Unexpectedly, however, we resolved mRNA that was ≈0.3 kb smaller than full-length message in some Northern blots of total RNA from Btn1a1+/- and Btn1a1-/- mice (for an example of a heterozygote, see arrowhead in Fig. 6B Right). In addition, immunoreactive protein with an Mr of ≈48,000 was detected in milk lipid fractions from some Btn1a1+/- and null animals (Fig. 1B, double arrowhead and asterisk). To explore the origin of this smaller mRNA and truncated protein, we analyzed total RNA of Btn1a1-/- mice by RT-PCR. DNA was amplified between exons 1B and 3 that was identical in sequence to that of Btn1a1 cDNA except that it lacked the region encoded by exon 2 (data not shown).

Thus, Btn1a1 transcripts of the null allele are adventitiously processed so that the 3′ end of exon 1B is spliced to the 5′ end of exon 3. Because exons 1B and 3 are in phase, a mutant form of Btn1a1 is synthesized lacking the IgI domain encoded by exon 2. Relative amounts of this mutant form of Btn1a1, estimated by quantitative densitometry of immunoblots, were highly variable in cream fractions between Btn1a1-/- animals and accounted for anything from trace amounts (Fig. 1 A) to ≈25% of wild-type values (Fig. 1B).

To assure complete ablation of Btn1a1, we produced a second mutant mouse line (BtnKO2), in which >2.7 kb of DNA encompassing the 5′-flanking region and gene sequence up to the 5′ region of exon 2 were replaced with a neomycin cassette (Fig. 6C). Northern and Western analysis confirmed that Btn1a1 mRNA and protein were effectively reduced to half the amounts of wild-type levels in heterozygotes and that they were eliminated in Btn1a1-/- animals (Figs. (Figs.1C1C and 6C Right).

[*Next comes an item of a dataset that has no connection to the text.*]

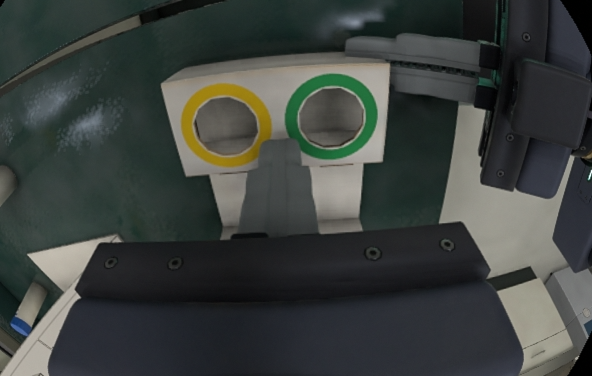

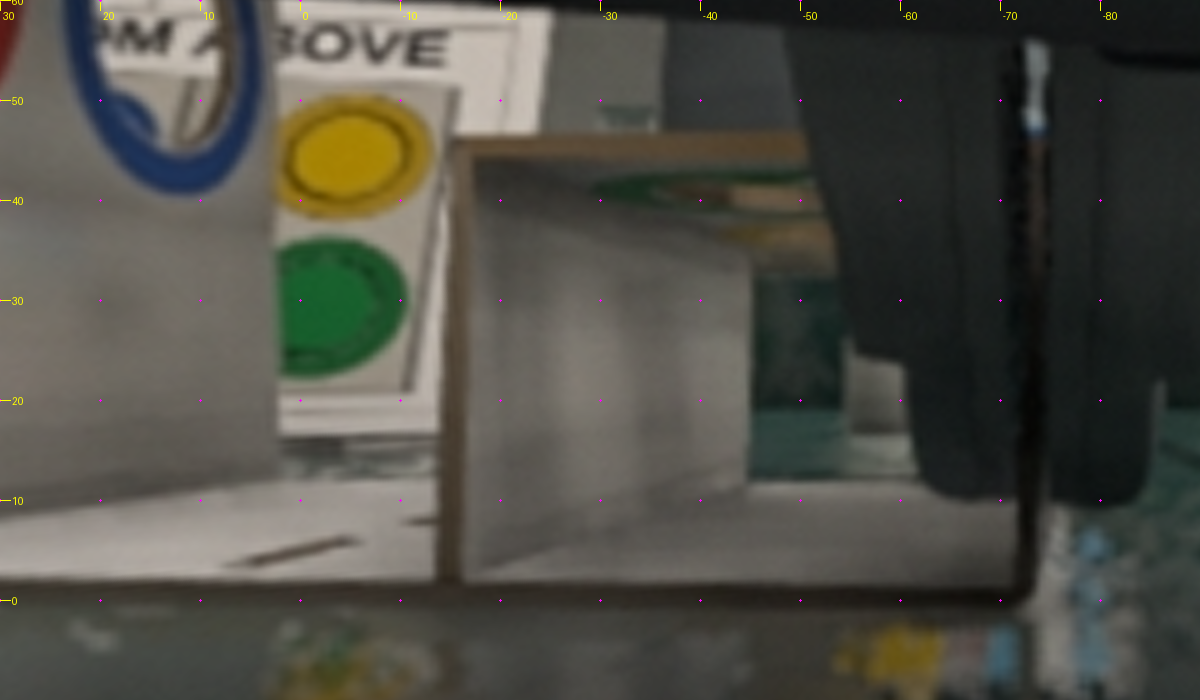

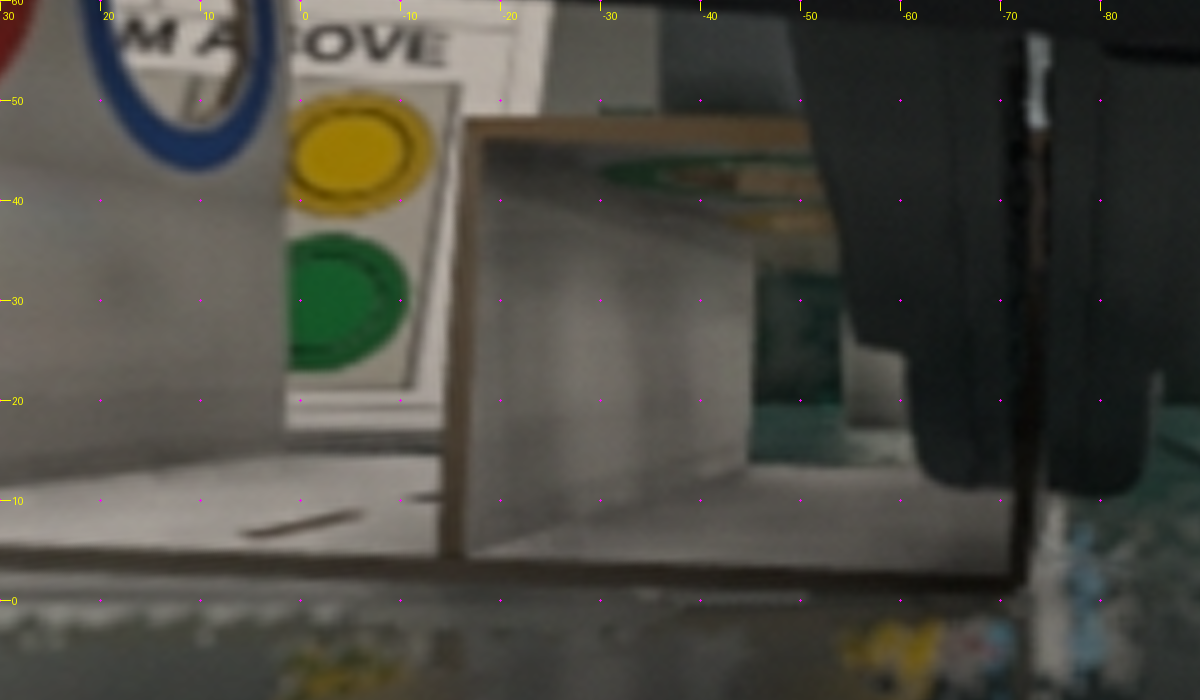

From the time that the first BtnKO1 strain null mice gave birth, it was obvious that lactation was compromised in Btn1a1-/- animals. Total litter weights of pups suckling Btn1a1-/- mothers were substantially lower than the litters maintained by either wild-type or Btn1a1+/- animals throughout lactation in both BtnKO1 and BtnKO2 mouse lines (Fig. 2A and B). Typically, only 50–60% survived until weaning on day 20 (48 of 80 pups in the examples shown in Fig. 2 A and B). Weaning weights for surviving pups suckling Btn1a1-/- mothers were 60–80% of pups suckling wild-type mothers (Table 1, which is published as supporting information on the PNAS web site).

Fig. 2.
Survival of BtnKO1 and BtnKO2 strain litters. Litters were adjusted to eight pups on day 1 of lactation, and the mothers were either not milked (A and B) or milked (C) with a hand-held vacuum device on days 5, 10, 15, and 20 of lactation (n = 5 animals ...

During the first 10 days of lactation, milk from both BtnKO1 and BtnKO2 null animals contained 25–35% (wt/vol) lipid, which on average was 50% higher than the levels of fat in Btn1a1+/+ and Btn1a1+/- mice (Fig. 3A, examples for the first lactation and half of the second). On average, lipid droplets from Btn1a1-/- mice were two to three times larger in diameter than those from wild type or heterozygous animals (Fig. 3C Insets) and they varied widely from <1 to >50 μm (Fig. 3 B and C). Some of the larger droplets appeared as misshapen globules of triacylglycerol that had lost the outer MLGM (Fig. 3B Right). The cream fractions from Btn1a1-/- mice were noticeably less stable than samples from wild-type and Btn1a1+/- animals when they were subjected to cycles of freezing and thawing to release MLGM from the lipid and significantly less membrane was recovered from the globules.

Fig. 3.
Analysis of lipid in the milk of Btn1a1+/+, Btn1a1+/-, and Btn1a1-/- animals. (A) Amount of milk lipid (%, wt/vol) in the first and first half of the second lactations of BtnKO1 and BtnKO2 strains, as indicated (values, mean ± SD, n = 5 animals ...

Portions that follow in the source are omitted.